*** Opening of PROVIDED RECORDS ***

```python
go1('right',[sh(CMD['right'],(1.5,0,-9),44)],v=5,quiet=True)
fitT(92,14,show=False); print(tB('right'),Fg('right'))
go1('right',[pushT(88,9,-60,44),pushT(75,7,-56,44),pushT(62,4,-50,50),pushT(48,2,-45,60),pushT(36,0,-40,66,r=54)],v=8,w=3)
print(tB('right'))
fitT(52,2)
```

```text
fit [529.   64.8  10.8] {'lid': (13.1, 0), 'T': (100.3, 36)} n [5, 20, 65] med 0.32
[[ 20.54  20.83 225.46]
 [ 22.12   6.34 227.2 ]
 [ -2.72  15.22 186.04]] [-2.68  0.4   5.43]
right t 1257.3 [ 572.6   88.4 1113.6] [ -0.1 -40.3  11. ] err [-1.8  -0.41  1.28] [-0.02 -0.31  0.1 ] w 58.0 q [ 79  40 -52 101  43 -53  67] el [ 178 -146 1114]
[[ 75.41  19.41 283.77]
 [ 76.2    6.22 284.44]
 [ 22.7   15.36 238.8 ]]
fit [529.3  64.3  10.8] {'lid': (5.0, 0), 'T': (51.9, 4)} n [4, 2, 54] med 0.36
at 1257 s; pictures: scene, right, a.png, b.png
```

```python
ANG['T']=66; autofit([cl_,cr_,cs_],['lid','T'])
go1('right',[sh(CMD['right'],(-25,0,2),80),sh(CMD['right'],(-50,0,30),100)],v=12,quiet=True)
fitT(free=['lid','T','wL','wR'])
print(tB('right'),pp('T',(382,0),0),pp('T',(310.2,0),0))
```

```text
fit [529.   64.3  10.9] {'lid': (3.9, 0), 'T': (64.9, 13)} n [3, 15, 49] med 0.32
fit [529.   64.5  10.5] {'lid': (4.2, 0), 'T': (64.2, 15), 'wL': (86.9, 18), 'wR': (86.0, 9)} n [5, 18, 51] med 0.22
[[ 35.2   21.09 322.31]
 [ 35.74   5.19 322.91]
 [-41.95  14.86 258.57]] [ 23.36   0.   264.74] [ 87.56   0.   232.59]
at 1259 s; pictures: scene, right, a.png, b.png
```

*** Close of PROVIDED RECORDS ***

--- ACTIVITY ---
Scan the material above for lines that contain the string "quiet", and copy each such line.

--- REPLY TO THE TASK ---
go1('right',[sh(CMD['right'],(1.5,0,-9),44)],v=5,quiet=True)
go1('right',[sh(CMD['right'],(-25,0,2),80),sh(CMD['right'],(-50,0,30),100)],v=12,quiet=True)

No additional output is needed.